Der göttliche Maßstab

Gottes Gebote sind umfassend und weitreichend. Mit wenigen Worten beschreiben sie, wozu der Mensch verpflichtet ist: „Du sollst den Herrn, deinen Gott, lieben von ganzem Herzen, von ganzer Seele, von ganzem Gemüt und von allen deinen Kräften ... Du sollst deinen Nächsten lieben wie dich selbst.“ Markus 12,30.31. Mit diesen wenigen Worten ist alles gesagt, was das Gesetz Gottes fordert. So schreibt denn auch Paulus: „So ist nun die Liebe des Gesetzes Erfüllung.“ Römer 13,10. Die Bibel gibt nur eine einzige Definition der Sünde, nämlich: „Die Sünde ist die Gesetzlosigkeit.“ 1.Johannes 3,4 (EB). Weiter sagt das Wort Gottes: „Sie sind allesamt Sünder und ermangeln des Ruhmes, den sie bei Gott haben sollten.“ Römer 3,23. „Sie sind alle abgewichen und allesamt verdorben. Da ist keiner, der Gutes tut, auch nicht einer.“ Römer 3,12. Viele täuschen sich über ihren eigenen inneren Zustand. Sie sehen nicht ein, daß sie von Natur aus maßlos unaufrichtig und von Grund auf verdorben sind. Sie zimmern sich ihre eigene Gerechtigkeit zusammen und sind zufrieden, wenn sie den menschlichen Maßstäben genügen, die sie an ihren Charakter anlegen. Das aber ist tödlich, denn sie werden scheitern, wenn sie dem göttlichen Maßstab nicht entsprechen. Die Anforderungen Gottes aber kann niemand von sich aus erfüllen.

Wir können uns an unseren Mitmenschen messen, uns mit ihnen vergleichen. Wir können sagen, daß wir mindestens genauso gut sind wie dieser oder jener. Aber das steht gar nicht zur Debatte. Vor dem Gericht Gottes werden wir andere Fragen beantworten müssen: Sind wir den Forderungen des Himmels gerecht geworden? Hat unser Leben dem göttlichen Maßstab 339entsprochen? Haben wir so gelebt, wie der Gott des Himmels es wünscht?

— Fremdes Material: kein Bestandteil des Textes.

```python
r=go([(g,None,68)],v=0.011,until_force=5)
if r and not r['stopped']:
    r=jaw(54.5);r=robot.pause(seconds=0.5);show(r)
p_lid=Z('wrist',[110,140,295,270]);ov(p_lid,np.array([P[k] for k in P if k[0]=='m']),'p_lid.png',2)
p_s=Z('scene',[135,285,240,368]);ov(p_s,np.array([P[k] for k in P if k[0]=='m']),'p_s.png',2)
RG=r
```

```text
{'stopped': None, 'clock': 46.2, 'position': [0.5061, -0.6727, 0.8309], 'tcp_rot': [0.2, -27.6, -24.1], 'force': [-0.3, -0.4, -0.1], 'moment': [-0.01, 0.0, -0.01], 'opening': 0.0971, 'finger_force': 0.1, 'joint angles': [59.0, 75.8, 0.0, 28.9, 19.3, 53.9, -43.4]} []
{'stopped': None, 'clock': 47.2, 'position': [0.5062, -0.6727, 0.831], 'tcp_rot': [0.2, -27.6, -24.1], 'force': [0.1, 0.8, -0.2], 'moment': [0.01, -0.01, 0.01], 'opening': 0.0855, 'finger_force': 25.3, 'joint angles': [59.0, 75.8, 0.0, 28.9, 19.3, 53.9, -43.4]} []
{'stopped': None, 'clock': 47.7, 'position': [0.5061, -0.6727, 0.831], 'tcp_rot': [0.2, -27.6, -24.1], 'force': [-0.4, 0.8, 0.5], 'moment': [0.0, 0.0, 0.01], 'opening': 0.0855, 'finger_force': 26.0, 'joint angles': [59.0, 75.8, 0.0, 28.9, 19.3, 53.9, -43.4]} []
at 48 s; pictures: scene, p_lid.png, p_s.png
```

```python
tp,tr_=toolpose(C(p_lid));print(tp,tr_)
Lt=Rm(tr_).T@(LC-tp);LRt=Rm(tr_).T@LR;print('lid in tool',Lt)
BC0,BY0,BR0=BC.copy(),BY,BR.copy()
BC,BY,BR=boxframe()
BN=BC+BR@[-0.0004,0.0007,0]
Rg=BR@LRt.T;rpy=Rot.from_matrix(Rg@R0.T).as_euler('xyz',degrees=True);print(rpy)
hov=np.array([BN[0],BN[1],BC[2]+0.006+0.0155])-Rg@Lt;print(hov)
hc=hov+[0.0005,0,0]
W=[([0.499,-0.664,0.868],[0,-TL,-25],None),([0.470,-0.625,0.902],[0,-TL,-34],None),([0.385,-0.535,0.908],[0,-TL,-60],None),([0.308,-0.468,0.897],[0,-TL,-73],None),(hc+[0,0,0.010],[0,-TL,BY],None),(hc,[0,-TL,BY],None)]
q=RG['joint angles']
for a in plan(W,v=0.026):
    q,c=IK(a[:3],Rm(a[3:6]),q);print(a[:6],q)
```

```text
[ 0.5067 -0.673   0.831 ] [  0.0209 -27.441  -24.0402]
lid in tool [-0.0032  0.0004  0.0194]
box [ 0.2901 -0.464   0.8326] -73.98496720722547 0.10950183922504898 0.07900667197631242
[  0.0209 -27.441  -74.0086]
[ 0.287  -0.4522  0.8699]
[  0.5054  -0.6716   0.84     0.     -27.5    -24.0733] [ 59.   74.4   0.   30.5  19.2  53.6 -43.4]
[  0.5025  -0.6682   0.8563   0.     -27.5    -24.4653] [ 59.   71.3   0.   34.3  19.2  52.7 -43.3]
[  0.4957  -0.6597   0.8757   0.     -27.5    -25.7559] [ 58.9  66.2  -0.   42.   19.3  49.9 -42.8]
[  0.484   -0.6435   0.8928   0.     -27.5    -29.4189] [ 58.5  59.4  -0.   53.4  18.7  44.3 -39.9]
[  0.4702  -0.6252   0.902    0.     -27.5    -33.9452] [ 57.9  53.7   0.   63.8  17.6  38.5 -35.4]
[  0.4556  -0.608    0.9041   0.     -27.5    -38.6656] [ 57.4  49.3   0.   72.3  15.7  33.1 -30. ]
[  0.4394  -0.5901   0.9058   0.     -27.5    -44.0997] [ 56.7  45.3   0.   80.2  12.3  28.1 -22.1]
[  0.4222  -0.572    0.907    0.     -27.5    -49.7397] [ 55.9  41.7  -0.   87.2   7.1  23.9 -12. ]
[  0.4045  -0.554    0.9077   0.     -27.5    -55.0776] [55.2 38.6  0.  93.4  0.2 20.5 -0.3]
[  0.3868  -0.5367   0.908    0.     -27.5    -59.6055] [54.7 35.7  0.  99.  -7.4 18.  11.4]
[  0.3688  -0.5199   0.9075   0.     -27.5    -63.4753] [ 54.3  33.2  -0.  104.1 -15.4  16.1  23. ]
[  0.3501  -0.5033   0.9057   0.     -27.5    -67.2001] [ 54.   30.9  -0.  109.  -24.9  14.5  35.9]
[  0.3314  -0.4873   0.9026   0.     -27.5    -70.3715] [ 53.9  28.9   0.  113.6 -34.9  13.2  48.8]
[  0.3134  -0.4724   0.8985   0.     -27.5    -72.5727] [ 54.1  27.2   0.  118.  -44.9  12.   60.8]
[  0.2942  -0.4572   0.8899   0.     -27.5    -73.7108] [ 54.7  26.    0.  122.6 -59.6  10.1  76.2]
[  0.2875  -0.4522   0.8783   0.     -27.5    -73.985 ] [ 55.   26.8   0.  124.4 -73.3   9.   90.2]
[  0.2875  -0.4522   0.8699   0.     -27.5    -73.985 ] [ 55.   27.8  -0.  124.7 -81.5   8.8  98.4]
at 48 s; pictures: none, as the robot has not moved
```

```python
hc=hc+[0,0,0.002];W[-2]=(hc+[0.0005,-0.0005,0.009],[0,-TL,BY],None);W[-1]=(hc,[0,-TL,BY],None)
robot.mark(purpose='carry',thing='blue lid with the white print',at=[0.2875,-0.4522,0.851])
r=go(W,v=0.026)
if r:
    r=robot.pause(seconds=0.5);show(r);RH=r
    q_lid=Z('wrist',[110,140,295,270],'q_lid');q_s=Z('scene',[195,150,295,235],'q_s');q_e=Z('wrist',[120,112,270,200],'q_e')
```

Alle Menschen haben das Gesetz Gottes übertreten. Deshalb sind sie hoffnungslos verloren, denn als Gesetzesübertreter sind sie Feinde Gottes und haben nicht die Kraft, Gutes zu tun. „Denn fleischlich gesinnt sein ist Feindschaft gegen Gott, weil das Fleisch dem Gesetz Gottes nicht untertan ist; denn es vermag‘s auch nicht.“ Römer 8,7. Wenn der Mensch in den Spiegel schaut, den ihm das heilige Gesetz Gottes vorhält, erkennt er sich als Sünder, begreift, daß er böse ist und der gerechten Strafe des Gesetzes ausgeliefert. Doch braucht er nicht in diesem Zustand von Hoffnungslosigkeit und innerer Not zu verharren, in den die Sünde ihn gestürzt hat. Denn der Eine, der Gott gleich war, gab sein Leben auf Golgatha, um den Übertreter vor dem Verderben zu retten. „Also hat Gott die Welt geliebt, daß er seinen eingeborenen Sohn gab, damit alle, die an ihn glauben, nicht verloren werden, sondern das ewige Leben haben.“ Johannes 3,16.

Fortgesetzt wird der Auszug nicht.